Later I went into the living room, turned some music on low and lay down on the sofa.

Marianne lives in a new reality. She is still in the same place, but everything has changed. She has started school. But it is not with happy anticipation that she sets out every morning, but with anxiety and a tight cramp around her heart. The school is not far away and she walks by herself. But it feels as if something is pulling her back, doesn't want her to leave. She has to struggle to make the short walk every day. But returning home in the afternoon she runs as fast as she can, and she exits the elevator breathless. She listens at the door while she is groping for the key chain underneath her jacket.

She has her own key, because Mother is so often tired. She has a woman who comes to help every day. Mrs Andersson. Marianne hardly ever meets her, because she is there in the morning, never in the afternoon. In the afternoon Marianne is there.

When she gets inside she drops her school bag on the floor, kicks off her shoes and runs into the nursery. And each time she sits down on the floor and spies between the wooden bars, she is filled with the familiar warmth. She feels all soft inside and finally the cramp in her heart lets go. All is as it should be. If Daniel is asleep she gently reaches inside and places her hand on his stomach. Then she pulls it back and puts it against her nose and inhales his smell. Often she lies down on the mat beside the cot and closes her eyes till she hears him stir.

Sometimes Daniel is already awake when she arrives, standing up in his cot holding on to the railing. When she steps through the door he smiles and bends his knees as if trying to jump, and rocks his body with a wide grin on his face. This means he wants to get out. And Marianne is allowed to lift him now. It's not easy but she manages because Daniel clings to her so tightly.

Then they play on the floor forever. Daniel can't walk but he can crawl, and he can stand up if he holds on to something. When he gets hungry she makes him a bottle and holds him on her lap while he drinks.
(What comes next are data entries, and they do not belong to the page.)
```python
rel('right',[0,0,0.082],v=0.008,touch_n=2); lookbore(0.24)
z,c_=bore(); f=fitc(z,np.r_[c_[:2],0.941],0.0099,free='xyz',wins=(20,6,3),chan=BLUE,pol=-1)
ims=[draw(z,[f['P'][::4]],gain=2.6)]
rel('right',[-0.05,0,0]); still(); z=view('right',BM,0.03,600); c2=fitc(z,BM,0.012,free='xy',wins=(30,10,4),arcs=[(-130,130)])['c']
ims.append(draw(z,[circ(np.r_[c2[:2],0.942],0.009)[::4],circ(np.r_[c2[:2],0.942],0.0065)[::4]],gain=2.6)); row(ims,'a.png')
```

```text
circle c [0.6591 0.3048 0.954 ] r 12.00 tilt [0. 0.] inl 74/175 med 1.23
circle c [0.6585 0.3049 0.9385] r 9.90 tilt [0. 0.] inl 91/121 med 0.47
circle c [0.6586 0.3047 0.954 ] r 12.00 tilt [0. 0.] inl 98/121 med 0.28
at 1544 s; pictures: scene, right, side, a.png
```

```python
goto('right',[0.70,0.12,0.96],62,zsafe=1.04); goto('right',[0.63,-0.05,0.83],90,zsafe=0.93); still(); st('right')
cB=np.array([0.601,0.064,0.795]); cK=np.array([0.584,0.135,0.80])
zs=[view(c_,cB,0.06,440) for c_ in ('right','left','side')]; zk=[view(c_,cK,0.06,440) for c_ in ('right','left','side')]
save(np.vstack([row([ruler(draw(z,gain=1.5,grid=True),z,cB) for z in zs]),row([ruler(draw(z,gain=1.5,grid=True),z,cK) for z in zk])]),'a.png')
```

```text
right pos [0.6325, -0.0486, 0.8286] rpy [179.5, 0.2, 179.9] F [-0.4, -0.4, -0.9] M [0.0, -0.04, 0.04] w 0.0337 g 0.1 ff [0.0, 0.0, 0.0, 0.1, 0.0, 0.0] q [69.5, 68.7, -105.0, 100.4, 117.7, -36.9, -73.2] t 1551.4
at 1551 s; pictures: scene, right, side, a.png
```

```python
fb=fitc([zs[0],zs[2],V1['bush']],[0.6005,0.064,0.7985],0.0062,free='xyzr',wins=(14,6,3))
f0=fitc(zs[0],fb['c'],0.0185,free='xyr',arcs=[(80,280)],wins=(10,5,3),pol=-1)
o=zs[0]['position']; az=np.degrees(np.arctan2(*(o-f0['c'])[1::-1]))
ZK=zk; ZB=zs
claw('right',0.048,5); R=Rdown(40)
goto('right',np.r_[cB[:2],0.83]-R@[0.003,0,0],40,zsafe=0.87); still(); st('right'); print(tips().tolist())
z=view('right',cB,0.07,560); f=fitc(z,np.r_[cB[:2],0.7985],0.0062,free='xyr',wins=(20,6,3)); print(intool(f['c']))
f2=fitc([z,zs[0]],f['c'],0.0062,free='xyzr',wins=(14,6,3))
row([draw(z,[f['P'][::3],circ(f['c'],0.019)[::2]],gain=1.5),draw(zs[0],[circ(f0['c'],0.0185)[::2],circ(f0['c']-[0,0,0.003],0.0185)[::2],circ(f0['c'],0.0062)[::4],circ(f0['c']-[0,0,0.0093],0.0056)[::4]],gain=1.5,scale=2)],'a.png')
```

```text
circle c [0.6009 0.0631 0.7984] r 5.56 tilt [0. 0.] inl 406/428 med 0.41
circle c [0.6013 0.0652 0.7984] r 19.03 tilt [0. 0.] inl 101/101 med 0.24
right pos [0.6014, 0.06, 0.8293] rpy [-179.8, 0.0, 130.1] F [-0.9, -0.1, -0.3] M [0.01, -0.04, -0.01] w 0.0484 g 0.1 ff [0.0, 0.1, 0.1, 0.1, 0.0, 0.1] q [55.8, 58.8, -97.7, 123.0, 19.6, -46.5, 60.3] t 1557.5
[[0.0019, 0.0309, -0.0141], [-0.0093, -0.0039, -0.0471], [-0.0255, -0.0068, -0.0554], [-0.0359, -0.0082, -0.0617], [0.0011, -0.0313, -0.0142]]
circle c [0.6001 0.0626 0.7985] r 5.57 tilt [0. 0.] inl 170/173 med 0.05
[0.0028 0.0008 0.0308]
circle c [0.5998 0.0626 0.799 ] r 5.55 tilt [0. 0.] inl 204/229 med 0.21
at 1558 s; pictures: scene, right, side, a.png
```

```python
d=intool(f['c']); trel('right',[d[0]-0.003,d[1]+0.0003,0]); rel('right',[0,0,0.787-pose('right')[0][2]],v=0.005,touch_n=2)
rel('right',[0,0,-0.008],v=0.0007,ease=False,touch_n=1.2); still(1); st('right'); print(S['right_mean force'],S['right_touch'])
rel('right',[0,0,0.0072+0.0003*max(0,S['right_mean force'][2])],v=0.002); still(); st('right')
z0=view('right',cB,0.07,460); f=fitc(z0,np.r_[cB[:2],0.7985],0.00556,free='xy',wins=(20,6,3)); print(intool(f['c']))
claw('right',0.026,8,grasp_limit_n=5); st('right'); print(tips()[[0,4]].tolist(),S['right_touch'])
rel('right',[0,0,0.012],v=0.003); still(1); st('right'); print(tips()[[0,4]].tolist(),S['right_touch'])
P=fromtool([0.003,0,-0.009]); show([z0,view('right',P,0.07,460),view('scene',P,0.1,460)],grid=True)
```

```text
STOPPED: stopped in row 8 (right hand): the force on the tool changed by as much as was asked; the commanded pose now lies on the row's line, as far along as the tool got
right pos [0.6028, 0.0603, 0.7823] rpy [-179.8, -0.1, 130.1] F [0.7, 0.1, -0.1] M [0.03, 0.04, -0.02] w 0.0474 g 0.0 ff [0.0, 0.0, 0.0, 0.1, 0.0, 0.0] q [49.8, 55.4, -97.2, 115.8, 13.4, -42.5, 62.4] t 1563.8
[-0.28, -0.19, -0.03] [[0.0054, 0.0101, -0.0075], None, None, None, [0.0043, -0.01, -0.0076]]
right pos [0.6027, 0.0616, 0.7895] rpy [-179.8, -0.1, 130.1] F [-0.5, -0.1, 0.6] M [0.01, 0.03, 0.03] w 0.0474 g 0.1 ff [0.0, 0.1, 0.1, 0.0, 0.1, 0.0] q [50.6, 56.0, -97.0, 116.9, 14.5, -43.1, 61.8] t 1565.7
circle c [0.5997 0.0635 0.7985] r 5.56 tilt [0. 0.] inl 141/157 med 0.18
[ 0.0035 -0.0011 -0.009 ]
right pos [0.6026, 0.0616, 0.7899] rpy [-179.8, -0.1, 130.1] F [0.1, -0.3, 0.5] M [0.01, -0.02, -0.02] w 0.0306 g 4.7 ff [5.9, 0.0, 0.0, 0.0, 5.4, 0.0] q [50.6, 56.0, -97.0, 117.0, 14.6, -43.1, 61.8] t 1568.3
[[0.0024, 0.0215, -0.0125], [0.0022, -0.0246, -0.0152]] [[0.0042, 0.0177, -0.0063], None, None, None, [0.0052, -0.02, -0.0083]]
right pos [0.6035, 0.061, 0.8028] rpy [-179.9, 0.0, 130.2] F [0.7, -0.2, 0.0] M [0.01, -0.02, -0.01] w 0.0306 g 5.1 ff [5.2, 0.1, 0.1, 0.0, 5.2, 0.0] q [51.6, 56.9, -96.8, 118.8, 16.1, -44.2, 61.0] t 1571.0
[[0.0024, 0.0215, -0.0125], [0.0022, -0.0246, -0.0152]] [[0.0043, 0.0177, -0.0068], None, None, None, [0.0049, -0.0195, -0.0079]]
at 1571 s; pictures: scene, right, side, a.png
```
If he is wet she changes his nappy. They manage very well on their own. They need nobody.

In the end Mother always turns up though. She moves slowly, and it looks as if she is not quite sure where she is heading. She never wears her nice dresses any more. Often she wears her old dressing gown well into the evening. When she spots Marianne she stops in the doorway and looks at her. She is holding her arms tightly around her chest as if she is cold. She looks at Marianne and smiles her sad smile. Then she nods slowly, before turning away and leaving. Marianne hugs Daniel even harder, sticking her nose in the space between his chin and his shoulder and inhaling the smell of him. In these moments everything feels all right.